The million-dollar story
He has the million dollar story, but doesn’t want to write it.
O’Connell will have to figure out life in this new post-Real OC realm. He’ll continue working with Sirius XM and plans on doing more live broadcasting in MMA. Since joining PFL last year, he’s also started calling undercard fights. But he doesn’t want to limit himself to anything. O’Connell has already written a novel and has the sequel all storyboarded and has the first 150 pages or so done. He wants to try his hand at screen writing, too.
It won’t be autobiographical.

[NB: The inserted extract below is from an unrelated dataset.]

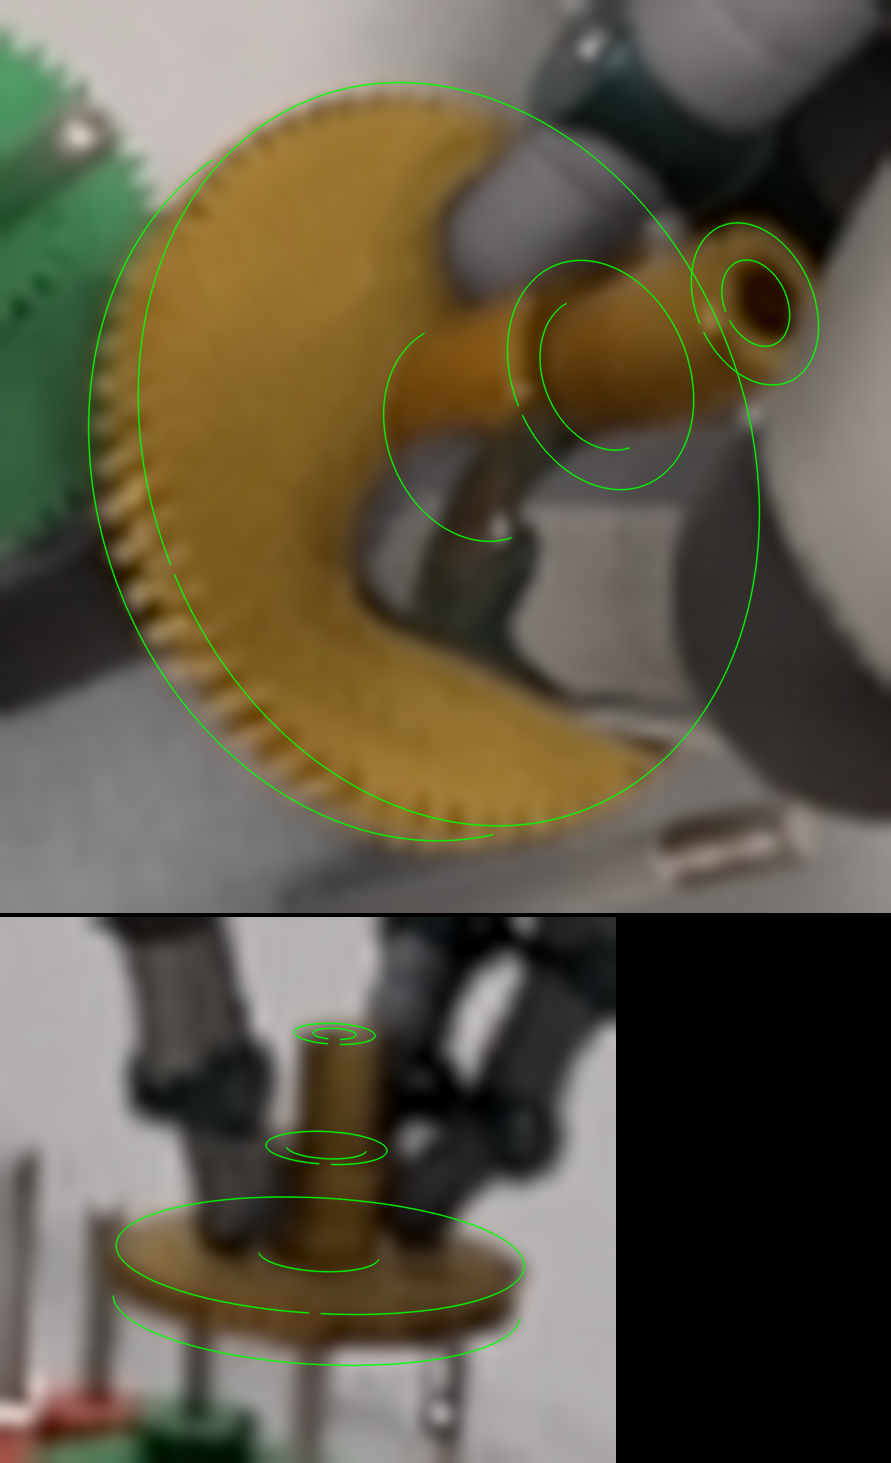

He knows his story has a tinge of Hollywood: the underdog fighter who emerges victorious, gets to leave with the giant check, with his dream girl by his side, a kid on the way, the perfect send-off.

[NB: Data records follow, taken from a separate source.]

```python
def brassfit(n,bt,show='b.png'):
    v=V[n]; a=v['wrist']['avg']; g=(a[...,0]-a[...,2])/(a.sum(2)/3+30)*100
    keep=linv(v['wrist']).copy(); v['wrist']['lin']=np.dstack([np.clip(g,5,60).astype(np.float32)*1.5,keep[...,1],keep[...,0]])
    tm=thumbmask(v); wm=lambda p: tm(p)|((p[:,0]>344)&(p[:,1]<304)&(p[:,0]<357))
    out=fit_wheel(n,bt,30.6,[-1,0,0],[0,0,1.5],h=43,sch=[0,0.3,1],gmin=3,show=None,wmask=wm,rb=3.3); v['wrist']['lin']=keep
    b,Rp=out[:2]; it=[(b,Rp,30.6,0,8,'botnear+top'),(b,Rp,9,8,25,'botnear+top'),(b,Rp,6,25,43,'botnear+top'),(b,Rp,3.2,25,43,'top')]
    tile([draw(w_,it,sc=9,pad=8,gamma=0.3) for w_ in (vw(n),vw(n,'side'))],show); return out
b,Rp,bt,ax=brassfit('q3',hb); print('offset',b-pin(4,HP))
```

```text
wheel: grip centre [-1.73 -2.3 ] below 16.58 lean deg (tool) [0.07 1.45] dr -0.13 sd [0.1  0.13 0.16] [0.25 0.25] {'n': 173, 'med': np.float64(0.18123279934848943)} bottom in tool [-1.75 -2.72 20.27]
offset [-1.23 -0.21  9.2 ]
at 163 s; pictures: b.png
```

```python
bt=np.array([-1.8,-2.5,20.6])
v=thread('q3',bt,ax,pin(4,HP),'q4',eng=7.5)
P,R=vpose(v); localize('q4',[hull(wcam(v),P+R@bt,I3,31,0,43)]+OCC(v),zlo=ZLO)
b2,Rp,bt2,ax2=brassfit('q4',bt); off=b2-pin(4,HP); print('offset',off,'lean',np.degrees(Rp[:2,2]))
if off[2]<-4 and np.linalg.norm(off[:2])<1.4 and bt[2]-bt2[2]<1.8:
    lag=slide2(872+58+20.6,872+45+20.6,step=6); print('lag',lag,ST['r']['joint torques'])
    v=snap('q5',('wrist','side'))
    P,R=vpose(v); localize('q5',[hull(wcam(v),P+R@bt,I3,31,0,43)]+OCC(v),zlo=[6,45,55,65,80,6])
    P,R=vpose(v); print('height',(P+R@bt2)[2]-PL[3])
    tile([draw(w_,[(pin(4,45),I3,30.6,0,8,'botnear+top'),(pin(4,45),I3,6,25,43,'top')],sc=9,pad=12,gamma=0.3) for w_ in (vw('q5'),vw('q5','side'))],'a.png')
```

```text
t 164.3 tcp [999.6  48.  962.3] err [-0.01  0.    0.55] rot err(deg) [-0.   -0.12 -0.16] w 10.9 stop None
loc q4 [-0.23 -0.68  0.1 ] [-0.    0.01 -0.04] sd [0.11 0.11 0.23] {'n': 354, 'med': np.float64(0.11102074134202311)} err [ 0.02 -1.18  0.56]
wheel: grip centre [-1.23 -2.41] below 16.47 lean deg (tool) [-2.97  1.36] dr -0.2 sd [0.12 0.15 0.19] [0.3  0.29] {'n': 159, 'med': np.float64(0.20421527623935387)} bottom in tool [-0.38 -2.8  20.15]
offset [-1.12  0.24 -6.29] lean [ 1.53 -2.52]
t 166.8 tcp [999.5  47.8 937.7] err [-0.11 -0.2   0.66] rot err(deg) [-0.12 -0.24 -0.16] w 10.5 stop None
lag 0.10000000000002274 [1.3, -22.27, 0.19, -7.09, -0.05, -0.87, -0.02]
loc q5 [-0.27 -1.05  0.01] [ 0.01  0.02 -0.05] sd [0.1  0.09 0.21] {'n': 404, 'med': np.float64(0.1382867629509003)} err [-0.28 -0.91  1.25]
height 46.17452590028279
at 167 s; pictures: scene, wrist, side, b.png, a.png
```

“It’s truly storybook for me,” he said. “I’ve never in my career had a game plan going into a fight that was so well-defined, and then actually had the fight would turn out that way.”
Now comes the hardest part, he acknowledges: Finding ways to scratch what will eventually become an insatiable competitive itch. There’s no describing the feeling to those who’ve never done it, he said. It’s the most distilled form of competition, human vs. human, no teammates to blame to instant replays to fume over.
“I was kind of surprised when he announced it,” Kendel said. “I think he did that just so I could help him stick to it. When he publicly announces it, people will hold him to it. I know he’ll be tempted to go back to it, for sure. He loves it.”
In a career once defined by risk, O’Connell is moving on. He has to figure out how to cash a $1 million check. By rule, he has to wait until his drug test clears him, then the athletic commission clears the next phase. His dream is to eventually buy a spot on Oahu, but with a young family that includes an Italian Mastiff named “Mr. President,” that might have to wait a while.
“Everyone I’ve talked to asks, ‘What are you going to do with a million bucks?’” he said.